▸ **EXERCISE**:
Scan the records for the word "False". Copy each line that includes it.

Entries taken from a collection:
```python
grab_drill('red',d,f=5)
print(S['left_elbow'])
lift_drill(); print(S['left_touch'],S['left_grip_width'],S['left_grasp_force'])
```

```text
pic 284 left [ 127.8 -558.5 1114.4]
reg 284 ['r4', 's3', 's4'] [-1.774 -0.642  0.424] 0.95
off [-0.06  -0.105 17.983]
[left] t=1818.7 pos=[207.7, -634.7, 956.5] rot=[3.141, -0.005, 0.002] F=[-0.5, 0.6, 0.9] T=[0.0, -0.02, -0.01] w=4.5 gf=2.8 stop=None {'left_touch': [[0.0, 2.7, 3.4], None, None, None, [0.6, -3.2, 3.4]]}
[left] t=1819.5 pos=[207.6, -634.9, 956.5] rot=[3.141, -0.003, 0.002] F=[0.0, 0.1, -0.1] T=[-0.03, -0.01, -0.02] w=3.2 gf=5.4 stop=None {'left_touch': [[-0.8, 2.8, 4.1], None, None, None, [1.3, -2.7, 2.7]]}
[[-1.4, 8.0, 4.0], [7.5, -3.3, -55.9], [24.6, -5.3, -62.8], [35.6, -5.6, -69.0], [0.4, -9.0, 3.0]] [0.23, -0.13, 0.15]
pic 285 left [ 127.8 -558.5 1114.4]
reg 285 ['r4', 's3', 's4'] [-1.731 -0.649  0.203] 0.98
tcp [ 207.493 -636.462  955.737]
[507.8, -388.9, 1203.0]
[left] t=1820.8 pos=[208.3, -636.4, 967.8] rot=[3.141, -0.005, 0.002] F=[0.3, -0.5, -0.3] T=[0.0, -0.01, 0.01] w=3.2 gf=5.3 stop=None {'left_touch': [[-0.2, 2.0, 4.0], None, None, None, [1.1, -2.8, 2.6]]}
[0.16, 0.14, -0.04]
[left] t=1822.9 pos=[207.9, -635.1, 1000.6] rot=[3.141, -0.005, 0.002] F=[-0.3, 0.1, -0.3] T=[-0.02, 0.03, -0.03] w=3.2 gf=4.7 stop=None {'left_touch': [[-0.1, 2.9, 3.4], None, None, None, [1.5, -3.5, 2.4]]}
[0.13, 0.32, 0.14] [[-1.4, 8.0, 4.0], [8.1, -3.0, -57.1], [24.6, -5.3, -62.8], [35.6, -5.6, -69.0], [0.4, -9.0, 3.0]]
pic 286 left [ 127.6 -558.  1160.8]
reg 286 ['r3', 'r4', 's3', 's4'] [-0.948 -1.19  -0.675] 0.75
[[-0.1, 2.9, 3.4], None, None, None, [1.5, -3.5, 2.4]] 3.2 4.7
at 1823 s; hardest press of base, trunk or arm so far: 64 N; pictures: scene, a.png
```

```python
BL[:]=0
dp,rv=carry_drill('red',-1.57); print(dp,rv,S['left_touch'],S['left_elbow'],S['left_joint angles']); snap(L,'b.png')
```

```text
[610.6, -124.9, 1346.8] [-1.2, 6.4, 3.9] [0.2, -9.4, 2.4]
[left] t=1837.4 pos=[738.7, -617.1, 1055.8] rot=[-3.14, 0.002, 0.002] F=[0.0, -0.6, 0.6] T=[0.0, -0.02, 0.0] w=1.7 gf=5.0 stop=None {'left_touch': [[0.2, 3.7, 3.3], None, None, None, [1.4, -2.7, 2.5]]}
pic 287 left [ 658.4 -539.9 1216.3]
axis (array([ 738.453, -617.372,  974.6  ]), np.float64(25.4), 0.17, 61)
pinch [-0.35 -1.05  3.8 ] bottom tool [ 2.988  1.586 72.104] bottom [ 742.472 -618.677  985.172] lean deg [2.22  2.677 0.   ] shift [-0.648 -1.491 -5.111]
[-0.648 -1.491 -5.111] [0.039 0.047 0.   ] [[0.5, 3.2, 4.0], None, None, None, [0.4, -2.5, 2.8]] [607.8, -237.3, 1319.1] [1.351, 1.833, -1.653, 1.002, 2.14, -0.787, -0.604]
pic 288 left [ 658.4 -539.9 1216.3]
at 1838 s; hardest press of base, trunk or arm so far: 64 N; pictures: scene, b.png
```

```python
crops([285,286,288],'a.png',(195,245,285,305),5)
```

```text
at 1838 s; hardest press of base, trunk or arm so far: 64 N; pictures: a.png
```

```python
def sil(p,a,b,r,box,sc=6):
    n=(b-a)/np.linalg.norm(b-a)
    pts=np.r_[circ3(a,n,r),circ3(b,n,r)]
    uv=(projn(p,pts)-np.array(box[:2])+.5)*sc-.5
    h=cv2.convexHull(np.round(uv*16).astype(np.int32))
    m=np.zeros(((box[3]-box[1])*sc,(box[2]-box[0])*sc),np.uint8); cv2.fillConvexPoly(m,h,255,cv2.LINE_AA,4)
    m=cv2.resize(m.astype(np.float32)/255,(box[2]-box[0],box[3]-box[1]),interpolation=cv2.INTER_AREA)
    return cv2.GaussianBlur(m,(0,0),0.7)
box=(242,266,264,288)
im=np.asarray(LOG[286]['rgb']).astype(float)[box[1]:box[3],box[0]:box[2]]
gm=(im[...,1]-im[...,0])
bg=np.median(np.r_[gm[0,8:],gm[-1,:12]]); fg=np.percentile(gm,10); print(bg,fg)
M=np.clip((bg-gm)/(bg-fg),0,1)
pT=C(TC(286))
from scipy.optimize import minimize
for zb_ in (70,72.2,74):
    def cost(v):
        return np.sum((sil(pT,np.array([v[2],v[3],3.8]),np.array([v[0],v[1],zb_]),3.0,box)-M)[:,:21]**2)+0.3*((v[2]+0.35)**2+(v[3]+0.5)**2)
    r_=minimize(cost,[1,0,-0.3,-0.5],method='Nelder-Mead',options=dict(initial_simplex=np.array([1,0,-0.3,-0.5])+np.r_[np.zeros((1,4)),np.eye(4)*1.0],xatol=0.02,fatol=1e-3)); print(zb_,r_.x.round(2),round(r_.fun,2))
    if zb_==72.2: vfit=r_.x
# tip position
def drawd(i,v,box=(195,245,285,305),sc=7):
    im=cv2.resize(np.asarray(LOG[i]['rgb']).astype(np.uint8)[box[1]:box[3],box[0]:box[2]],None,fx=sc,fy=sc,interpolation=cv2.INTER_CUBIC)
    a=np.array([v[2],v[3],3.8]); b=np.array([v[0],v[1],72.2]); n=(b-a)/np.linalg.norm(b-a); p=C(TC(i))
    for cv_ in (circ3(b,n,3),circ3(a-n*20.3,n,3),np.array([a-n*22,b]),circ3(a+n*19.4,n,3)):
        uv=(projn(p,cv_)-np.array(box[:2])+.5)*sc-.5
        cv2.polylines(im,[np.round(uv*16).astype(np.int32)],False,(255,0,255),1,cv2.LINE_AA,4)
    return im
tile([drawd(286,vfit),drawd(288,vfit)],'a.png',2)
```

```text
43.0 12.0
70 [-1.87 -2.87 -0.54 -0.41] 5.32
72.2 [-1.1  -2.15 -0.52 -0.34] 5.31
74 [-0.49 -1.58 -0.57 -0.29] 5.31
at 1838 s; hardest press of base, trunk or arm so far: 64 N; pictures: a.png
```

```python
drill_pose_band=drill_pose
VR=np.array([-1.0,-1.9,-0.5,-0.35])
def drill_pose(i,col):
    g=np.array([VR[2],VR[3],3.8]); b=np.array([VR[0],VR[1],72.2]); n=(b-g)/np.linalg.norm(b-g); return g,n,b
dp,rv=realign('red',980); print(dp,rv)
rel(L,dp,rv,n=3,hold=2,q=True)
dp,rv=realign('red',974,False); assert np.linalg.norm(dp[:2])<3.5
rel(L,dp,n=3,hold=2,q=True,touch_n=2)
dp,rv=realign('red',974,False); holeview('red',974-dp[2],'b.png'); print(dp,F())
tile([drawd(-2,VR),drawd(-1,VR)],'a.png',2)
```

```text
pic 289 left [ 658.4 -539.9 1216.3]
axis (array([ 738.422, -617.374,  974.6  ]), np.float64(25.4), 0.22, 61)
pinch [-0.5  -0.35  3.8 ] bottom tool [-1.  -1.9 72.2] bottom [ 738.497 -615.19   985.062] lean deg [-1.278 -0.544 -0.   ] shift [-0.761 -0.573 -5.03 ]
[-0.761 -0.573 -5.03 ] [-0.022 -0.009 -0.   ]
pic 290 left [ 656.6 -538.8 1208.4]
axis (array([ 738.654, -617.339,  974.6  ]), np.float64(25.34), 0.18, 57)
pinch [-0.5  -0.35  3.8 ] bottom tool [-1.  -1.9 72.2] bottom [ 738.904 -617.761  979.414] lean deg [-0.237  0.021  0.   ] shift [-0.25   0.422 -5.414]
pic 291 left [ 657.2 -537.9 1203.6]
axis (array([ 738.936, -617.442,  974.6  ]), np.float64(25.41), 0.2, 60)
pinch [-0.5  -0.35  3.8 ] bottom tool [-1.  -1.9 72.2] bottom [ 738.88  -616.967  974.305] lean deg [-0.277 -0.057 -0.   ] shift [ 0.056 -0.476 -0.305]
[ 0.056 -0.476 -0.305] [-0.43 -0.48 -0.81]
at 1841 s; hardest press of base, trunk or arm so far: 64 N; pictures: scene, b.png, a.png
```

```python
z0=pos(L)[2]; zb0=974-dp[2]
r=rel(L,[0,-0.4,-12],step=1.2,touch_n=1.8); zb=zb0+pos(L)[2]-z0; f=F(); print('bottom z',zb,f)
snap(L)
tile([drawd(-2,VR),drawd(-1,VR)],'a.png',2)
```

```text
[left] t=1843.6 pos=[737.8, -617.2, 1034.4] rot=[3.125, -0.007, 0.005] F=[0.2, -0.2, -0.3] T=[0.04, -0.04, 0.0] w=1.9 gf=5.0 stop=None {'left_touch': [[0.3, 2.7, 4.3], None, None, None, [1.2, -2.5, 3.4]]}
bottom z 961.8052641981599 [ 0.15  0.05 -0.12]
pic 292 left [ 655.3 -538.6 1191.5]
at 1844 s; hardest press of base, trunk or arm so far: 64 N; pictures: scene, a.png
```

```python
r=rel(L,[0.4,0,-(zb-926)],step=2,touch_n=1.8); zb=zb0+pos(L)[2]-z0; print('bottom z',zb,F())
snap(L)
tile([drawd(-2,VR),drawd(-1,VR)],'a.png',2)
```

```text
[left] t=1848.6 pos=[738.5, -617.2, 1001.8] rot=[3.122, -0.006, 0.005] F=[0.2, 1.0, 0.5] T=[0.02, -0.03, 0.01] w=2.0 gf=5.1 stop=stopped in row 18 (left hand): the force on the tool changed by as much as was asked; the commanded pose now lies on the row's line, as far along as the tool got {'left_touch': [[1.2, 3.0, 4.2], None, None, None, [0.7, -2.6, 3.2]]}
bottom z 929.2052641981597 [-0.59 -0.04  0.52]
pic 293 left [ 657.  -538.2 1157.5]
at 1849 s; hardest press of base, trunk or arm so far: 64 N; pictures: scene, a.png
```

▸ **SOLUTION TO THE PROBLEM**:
        cv2.polylines(im,[np.round(uv*16).astype(np.int32)],False,(255,0,255),1,cv2.LINE_AA,4)
dp,rv=realign('red',974,False); assert np.linalg.norm(dp[:2])<3.5
dp,rv=realign('red',974,False); holeview('red',974-dp[2],'b.png'); print(dp,F())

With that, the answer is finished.